Old Newt wants to lower the legal age and allow children as young as nine to work, as well as do away with previous caps on the number of hours children are able to work each week.
Yes, there it is — Gingrich wants to create jobs. For our children.
Child labor is so 100 years ago, but Gingrich wants to bring it back, much like stirrup pants. Those are still a thing, right?
OK, good work, Newt — you’re creating jobs. But, unfortunately, they would be going to the wrong people. Opening up the workforce to children would actually diminish the amount of employment opportunities in this country. Where would the now unemployed janitors go after being replaced by sixth graders? Job markets are tough enough as it is, but imagine now having to compete against an 11-year-old for that secretary position at Brown and Crouppen Law firm.
“I’m talking about working 20 hours a week and being empowered to succeed,” Newt said in a statement to, “clarify,” the bold propositions he made at Harvard.

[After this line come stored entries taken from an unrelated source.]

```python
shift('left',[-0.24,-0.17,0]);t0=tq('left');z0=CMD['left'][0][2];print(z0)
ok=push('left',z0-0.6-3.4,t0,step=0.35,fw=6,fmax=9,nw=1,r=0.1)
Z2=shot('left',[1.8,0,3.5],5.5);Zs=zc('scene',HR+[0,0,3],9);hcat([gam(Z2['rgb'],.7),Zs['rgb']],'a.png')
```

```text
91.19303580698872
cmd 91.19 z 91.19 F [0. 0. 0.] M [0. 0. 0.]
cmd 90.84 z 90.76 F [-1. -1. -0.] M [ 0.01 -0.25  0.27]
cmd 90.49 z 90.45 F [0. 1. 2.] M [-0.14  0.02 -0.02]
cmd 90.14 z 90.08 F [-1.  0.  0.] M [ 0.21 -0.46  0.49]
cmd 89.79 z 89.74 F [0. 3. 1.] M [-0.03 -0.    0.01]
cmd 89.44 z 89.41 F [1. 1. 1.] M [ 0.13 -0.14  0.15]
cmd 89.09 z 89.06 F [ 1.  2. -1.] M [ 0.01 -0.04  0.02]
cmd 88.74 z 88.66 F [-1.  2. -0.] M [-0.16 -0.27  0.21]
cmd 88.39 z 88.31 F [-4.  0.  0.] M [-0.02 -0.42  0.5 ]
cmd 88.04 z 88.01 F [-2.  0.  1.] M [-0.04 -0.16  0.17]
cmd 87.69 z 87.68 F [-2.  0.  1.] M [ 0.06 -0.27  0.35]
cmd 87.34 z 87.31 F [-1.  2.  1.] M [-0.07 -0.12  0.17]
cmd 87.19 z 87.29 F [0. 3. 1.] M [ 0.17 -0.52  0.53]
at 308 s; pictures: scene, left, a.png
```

So, you think you’re doing these kids a favor by cutting short their childhoods and ushering them into the workforce years before such a painful transition is necessary? They have the rest of their lives to punch the clock — why not let a 14-year-old be, I don’t know, a kid? But it’s only through the power of good, hard work that Newt thinks our nation’s poor children can begin, “the process of rising.”
I’m not sure how much social rising a kid can accomplish after performing janitorial services throughout his school years. He or she will learn job skills, yeah, but what else are janitorial skills applicable to but more janitorial work? This would pretty much guarantee that children from low-income households would have a long and prosperous future of cleaning bathrooms. I can’t think of anything else that would further the increasing class gap in the U.S. Just put the poor kids to work cleaning up after the kids whose parents were rich enough to place them in a private school.
I’m not sure how familiar Mr. Gingrich is with janitorial work, but when I think of cleaning with harsh chemicals all day and moving heavy machinery, the words, “child friendly,” don’t exactly pop into mind.
Here’s a radical idea: how about instead of trying to fix the children attending these failing schools, we fix the schools?
What if I send a formal request/job application to Newt?  My apartment is a wreck and my laundry needs to be done. Hey, Mr. Gingrich, is it cool if I just hire your grandchildren? They’ll be learning important job skills — cleaning out a dirty refrigerator and getting the smell of vodka out of a carpet — applicable to making a luxurious living as any profession they choose, so long as it’s a maid.
But a little birdie told me told me there’s no way in hell that’s going to happen, before it shit on my desk and flew off. It’s a shame I have no Gingrich children to clean it up for me.